Humility

Humility is a key attribute to attaining both a high degree of martial skill and a high degree of martial morality.  It is also a very shaolin trait.

Our school doesn’t focus on punching (such as western boxing).  It doesn’t focus on kicking (such as some tae kwon do).  It doesn’t focus on chin na/grappling (such as aikido and jiujitsu).  It doesn’t focus on shuia jiao/wrestling (such as western wrestling and judo).  It requires training and development in all of those skills and then some.  Because of this, our school’s kung fu is very comprehensive, complex and demanding of the student.  It also requires a student to remain humble as they learn and develop… excellence in all of these disciplines undoubtedly takes time.
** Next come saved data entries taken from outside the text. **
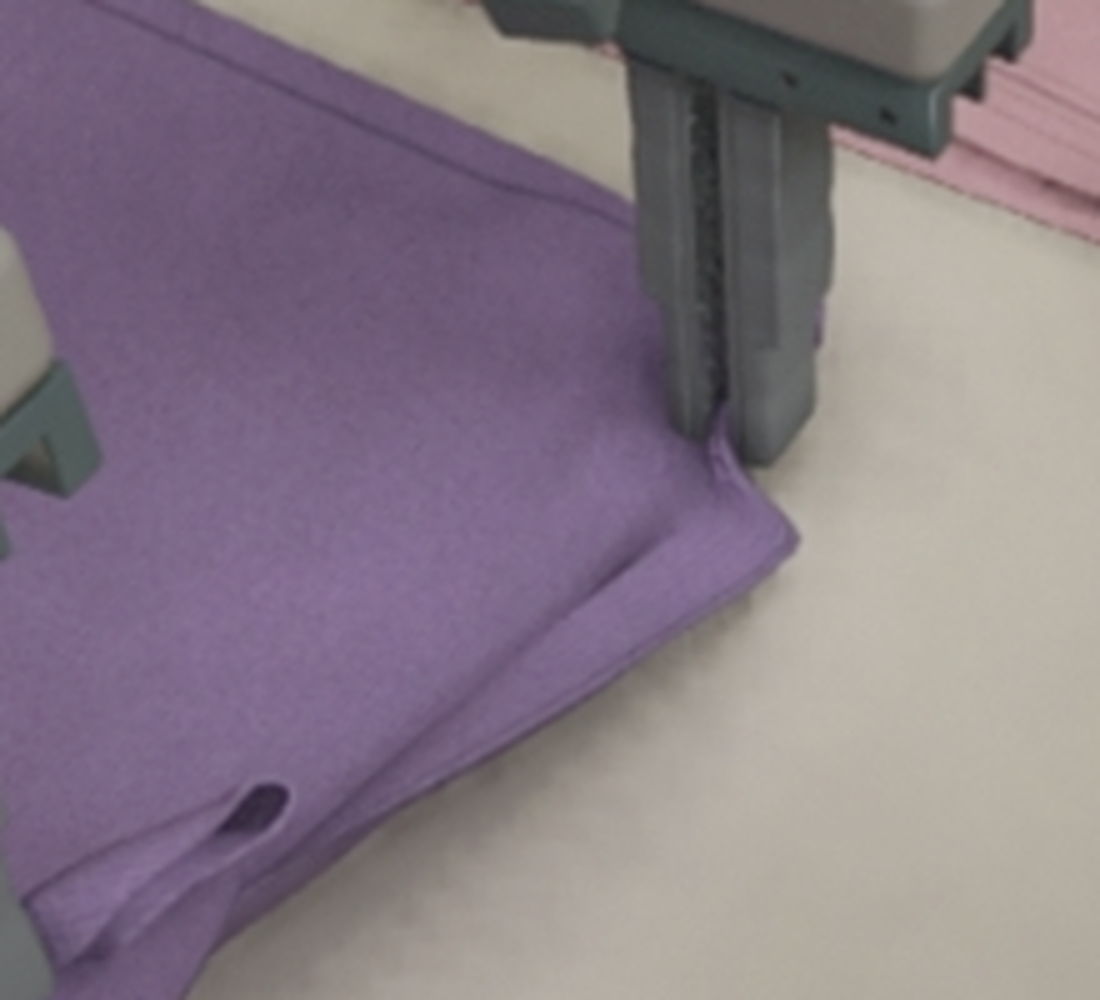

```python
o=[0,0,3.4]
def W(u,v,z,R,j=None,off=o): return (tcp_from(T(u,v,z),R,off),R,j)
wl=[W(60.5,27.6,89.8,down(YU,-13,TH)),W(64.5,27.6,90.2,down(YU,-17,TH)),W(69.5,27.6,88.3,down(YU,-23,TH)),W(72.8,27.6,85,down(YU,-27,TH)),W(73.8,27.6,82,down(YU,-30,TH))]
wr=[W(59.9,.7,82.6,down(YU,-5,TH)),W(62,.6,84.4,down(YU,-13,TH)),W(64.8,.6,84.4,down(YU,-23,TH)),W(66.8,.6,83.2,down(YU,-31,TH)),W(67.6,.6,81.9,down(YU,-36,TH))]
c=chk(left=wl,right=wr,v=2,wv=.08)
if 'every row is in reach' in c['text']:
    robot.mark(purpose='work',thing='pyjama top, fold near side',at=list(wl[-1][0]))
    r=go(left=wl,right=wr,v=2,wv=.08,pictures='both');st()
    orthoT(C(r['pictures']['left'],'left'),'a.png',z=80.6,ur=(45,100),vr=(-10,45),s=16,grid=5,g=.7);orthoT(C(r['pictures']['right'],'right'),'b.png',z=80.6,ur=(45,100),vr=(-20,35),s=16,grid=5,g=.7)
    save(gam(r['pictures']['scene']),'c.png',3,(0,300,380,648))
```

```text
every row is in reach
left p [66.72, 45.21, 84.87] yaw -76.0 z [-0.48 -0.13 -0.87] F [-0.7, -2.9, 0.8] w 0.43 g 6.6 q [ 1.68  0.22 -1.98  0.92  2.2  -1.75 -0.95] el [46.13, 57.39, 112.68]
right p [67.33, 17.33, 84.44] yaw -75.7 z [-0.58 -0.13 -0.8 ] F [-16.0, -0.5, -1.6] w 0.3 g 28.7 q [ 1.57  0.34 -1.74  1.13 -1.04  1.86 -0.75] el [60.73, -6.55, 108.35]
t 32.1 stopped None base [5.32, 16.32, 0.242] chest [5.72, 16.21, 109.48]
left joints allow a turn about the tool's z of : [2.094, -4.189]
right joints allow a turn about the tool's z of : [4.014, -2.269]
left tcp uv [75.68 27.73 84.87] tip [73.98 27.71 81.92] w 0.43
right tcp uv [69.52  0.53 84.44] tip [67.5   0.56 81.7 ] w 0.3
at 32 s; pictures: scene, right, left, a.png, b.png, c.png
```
Because of the comprehensiveness of our art, students will find certain parts of training more difficult than others.  This is mostly due to natural abilities and athleticism that were brought to the school on the first day of training.  Some will find kicks particularly difficult because they’ve never kicked anything in there life and may be relatively inflexible or unbalanced.  Some will find shuai jiao to be quite hard as they’ve never had to wrestle anyone before.  Whatever it is, EVERYONE has strengths and weaknesses.   Humility allows your ego to accept that others are better than you at certain things at various points in your training.  Kung fu is all about the process… the training.  Where you are at the moment is what matters – not where you think you should be.
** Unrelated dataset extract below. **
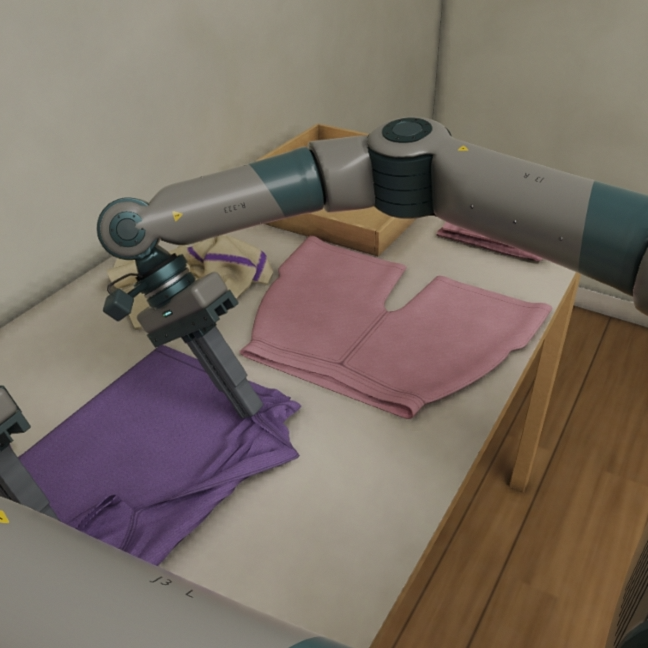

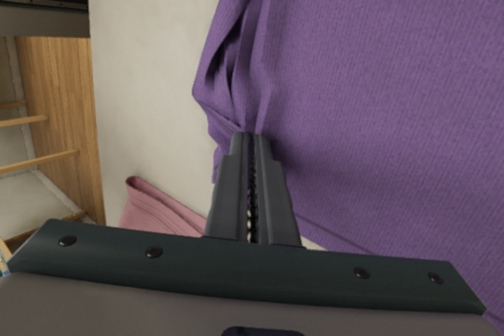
In addition to individual strengths and weaknesses, everyone has good days and bad days.  Perhaps you didn’t have a good night sleep, had an exhausting day at work or school, or skipped lunch and breakfast.  Maybe you were just having a “bad day”.  Your humility will accept that you are not perfect and that your training effort (read:  consistency) is more important than your performance on any given day.  It will allow you to accept “off” days as they are and get you back in class the next day.
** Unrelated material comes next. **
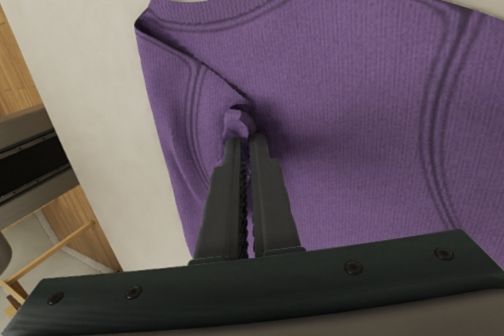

Humility is equally important outside of the school.  Understanding your own weaknesses and need for improvement is reason to never take anyone for granted should an altercation occur with someone.  There are always going to be others out there who have trained hard in their respective martial disciplines or maybe you’ll encounter someone with friends lurking nearby.  In such an event, you need to lose your arrogance, sink your chi, and calm yourself for what you’ll need to do.  Remember, avoiding a fight shows superior technique when the only thing on the line is your “ego” – for someone who trains hard to defend him or herself, walking away from a fight shows great humility.